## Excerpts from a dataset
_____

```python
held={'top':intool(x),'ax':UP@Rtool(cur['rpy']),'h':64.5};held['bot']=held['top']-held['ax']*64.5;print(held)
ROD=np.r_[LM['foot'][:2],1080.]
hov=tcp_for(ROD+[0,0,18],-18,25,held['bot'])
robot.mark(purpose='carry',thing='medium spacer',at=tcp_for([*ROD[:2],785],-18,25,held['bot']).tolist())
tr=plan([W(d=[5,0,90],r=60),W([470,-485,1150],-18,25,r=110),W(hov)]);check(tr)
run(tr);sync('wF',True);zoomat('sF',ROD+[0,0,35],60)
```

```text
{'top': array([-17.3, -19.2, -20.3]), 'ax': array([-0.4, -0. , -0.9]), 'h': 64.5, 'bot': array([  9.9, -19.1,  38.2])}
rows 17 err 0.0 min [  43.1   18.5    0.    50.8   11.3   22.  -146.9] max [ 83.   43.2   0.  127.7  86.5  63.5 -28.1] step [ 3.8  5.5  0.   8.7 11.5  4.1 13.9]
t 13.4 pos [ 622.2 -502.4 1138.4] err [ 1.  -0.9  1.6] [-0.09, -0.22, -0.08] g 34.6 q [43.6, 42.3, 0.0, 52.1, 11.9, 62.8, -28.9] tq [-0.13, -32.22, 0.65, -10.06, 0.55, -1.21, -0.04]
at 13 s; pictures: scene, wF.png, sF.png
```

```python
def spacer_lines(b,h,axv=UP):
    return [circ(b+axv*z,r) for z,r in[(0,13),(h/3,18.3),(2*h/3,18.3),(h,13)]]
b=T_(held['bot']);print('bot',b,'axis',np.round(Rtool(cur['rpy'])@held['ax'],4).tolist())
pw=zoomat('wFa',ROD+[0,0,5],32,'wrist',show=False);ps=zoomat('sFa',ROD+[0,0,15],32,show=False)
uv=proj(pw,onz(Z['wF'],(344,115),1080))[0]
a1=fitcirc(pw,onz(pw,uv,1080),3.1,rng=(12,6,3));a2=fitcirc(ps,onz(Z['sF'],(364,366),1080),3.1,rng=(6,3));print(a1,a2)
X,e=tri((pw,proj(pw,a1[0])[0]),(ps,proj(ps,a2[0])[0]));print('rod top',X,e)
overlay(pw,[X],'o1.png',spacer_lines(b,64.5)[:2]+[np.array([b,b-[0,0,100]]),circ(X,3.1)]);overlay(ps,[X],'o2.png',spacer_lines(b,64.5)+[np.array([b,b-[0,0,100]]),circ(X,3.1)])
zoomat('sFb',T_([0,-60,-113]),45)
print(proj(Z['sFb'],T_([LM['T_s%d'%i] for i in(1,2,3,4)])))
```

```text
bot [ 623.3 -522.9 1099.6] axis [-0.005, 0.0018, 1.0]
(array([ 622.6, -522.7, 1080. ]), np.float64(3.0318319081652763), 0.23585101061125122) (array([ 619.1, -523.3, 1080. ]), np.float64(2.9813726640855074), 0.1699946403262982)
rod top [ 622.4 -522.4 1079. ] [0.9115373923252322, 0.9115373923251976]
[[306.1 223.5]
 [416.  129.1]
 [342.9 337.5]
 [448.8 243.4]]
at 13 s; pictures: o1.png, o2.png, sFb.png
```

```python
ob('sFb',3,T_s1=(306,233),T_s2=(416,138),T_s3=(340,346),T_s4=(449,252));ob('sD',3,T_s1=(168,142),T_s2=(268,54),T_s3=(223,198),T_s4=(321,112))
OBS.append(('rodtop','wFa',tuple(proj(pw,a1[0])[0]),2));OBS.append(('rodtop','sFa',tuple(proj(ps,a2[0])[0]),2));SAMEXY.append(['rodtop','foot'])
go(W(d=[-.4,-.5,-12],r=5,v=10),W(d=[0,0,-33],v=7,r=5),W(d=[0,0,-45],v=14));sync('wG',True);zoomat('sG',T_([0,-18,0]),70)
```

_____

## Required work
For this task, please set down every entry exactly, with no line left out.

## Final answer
```python
held={'top':intool(x),'ax':UP@Rtool(cur['rpy']),'h':64.5};held['bot']=held['top']-held['ax']*64.5;print(held)
ROD=np.r_[LM['foot'][:2],1080.]
hov=tcp_for(ROD+[0,0,18],-18,25,held['bot'])
robot.mark(purpose='carry',thing='medium spacer',at=tcp_for([*ROD[:2],785],-18,25,held['bot']).tolist())
tr=plan([W(d=[5,0,90],r=60),W([470,-485,1150],-18,25,r=110),W(hov)]);check(tr)
run(tr);sync('wF',True);zoomat('sF',ROD+[0,0,35],60)
```

```text
{'top': array([-17.3, -19.2, -20.3]), 'ax': array([-0.4, -0. , -0.9]), 'h': 64.5, 'bot': array([  9.9, -19.1,  38.2])}
rows 17 err 0.0 min [  43.1   18.5    0.    50.8   11.3   22.  -146.9] max [ 83.   43.2   0.  127.7  86.5  63.5 -28.1] step [ 3.8  5.5  0.   8.7 11.5  4.1 13.9]
t 13.4 pos [ 622.2 -502.4 1138.4] err [ 1.  -0.9  1.6] [-0.09, -0.22, -0.08] g 34.6 q [43.6, 42.3, 0.0, 52.1, 11.9, 62.8, -28.9] tq [-0.13, -32.22, 0.65, -10.06, 0.55, -1.21, -0.04]
at 13 s; pictures: scene, wF.png, sF.png
```

```python
def spacer_lines(b,h,axv=UP):
    return [circ(b+axv*z,r) for z,r in[(0,13),(h/3,18.3),(2*h/3,18.3),(h,13)]]
b=T_(held['bot']);print('bot',b,'axis',np.round(Rtool(cur['rpy'])@held['ax'],4).tolist())
pw=zoomat('wFa',ROD+[0,0,5],32,'wrist',show=False);ps=zoomat('sFa',ROD+[0,0,15],32,show=False)
uv=proj(pw,onz(Z['wF'],(344,115),1080))[0]
a1=fitcirc(pw,onz(pw,uv,1080),3.1,rng=(12,6,3));a2=fitcirc(ps,onz(Z['sF'],(364,366),1080),3.1,rng=(6,3));print(a1,a2)
X,e=tri((pw,proj(pw,a1[0])[0]),(ps,proj(ps,a2[0])[0]));print('rod top',X,e)
overlay(pw,[X],'o1.png',spacer_lines(b,64.5)[:2]+[np.array([b,b-[0,0,100]]),circ(X,3.1)]);overlay(ps,[X],'o2.png',spacer_lines(b,64.5)+[np.array([b,b-[0,0,100]]),circ(X,3.1)])
zoomat('sFb',T_([0,-60,-113]),45)
print(proj(Z['sFb'],T_([LM['T_s%d'%i] for i in(1,2,3,4)])))
```

```text
bot [ 623.3 -522.9 1099.6] axis [-0.005, 0.0018, 1.0]
(array([ 622.6, -522.7, 1080. ]), np.float64(3.0318319081652763), 0.23585101061125122) (array([ 619.1, -523.3, 1080. ]), np.float64(2.9813726640855074), 0.1699946403262982)
rod top [ 622.4 -522.4 1079. ] [0.9115373923252322, 0.9115373923251976]
[[306.1 223.5]
 [416.  129.1]
 [342.9 337.5]
 [448.8 243.4]]
at 13 s; pictures: o1.png, o2.png, sFb.png
```

```python
ob('sFb',3,T_s1=(306,233),T_s2=(416,138),T_s3=(340,346),T_s4=(449,252));ob('sD',3,T_s1=(168,142),T_s2=(268,54),T_s3=(223,198),T_s4=(321,112))
OBS.append(('rodtop','wFa',tuple(proj(pw,a1[0])[0]),2));OBS.append(('rodtop','sFa',tuple(proj(ps,a2[0])[0]),2));SAMEXY.append(['rodtop','foot'])
go(W(d=[-.4,-.5,-12],r=5,v=10),W(d=[0,0,-33],v=7,r=5),W(d=[0,0,-45],v=14));sync('wG',True);zoomat('sG',T_([0,-18,0]),70)
```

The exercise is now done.